Bei einem Streit über die Berechtigung einer Versetzung bestehen für Arbeitnehmer zwei Möglichkeiten. Sie können die Berechtigung der Versetzung im Rahmen einer Feststellungsklage klären lassen. Darüber hinaus haben sie die Möglichkeit, den Anspruch auf vertragsgemäße Beschäftigung im Rahmen einer Klage auf künftige Leistung gem. § 259 ZPO durchzusetzen (BAG 25.08.2010 - 10 AZR 275/09 - Rn. 12, AP GewO § 106 Nr. 11). Wie sich aus dem Wort "kann" in § 259 ZPO ergibt, steht den Klägern ein Wahlrecht zu (BAG 29.10.1997 - 5 AZR 573/96 - AP BGB § 611 Direktionsrecht Nr. 51). Dies hat die Klägerin im vorliegenden Fall zugunsten der Leistungsklage ausgeübt.
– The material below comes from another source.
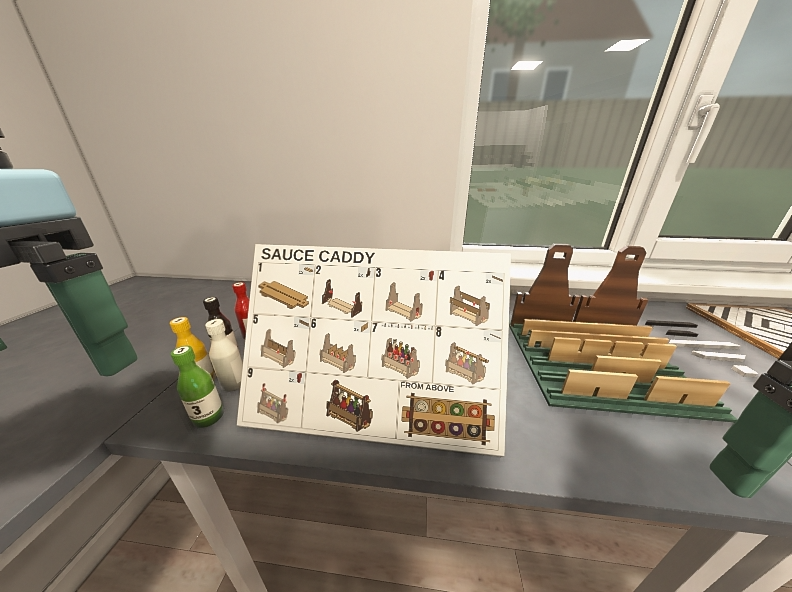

Das Arbeitsgericht hat die Beklagte im Urteil vom 29.01.2014 - insoweit rechtskräftig - verurteilt, die Klägerin zu unveränderten Arbeitsbedingungen als Stationsleitung zu beschäftigen. Mit dem Feststellungsantrag 2) kann die Klägerin nichts Anderes oder Weitergehendes klären. Ein gesondertes Interesse an der mit dem Antrag zu 2) begehrten Feststellung ist weder vorgetragen noch erkennbar.

Auch als Zwischenfeststellungsklage iSv. § 256 Abs. 2 ZPO wäre der Feststellungsantrag zu 2) unzulässig, denn er zeitigt vorliegend keine weitergehenden Folgen als die mit dem Leistungsantrag zu 1) geltend gemachte Verpflichtung, die Klägerin zu "unveränderten Arbeitsbedingungen als Stationsleitung" zu beschäftigen. Darauf, ob das arbeitsgerichtliche Urteil - soweit es der Klage stattgeben hat - bestimmt genug ist, weil der Streit der Parteien darüber, ob die Beklagte im Einzelfall ihr Weisungsrecht nach § 106 GewO ordnungsgemäß ausgeübt hat, nicht ins Zwangsvollstreckungsverfahren gehört, kommt es hier nicht an.

III.  Die Kostenentscheidung beruht auf § 97 Abs. 1 ZPO.

Ein Grund, der nach den hierfür maßgeblichen gesetzlichen Kriterien des § 72 Abs. 2 ArbGG die Zulassung der Revision rechtfertigen könnte, besteht nicht.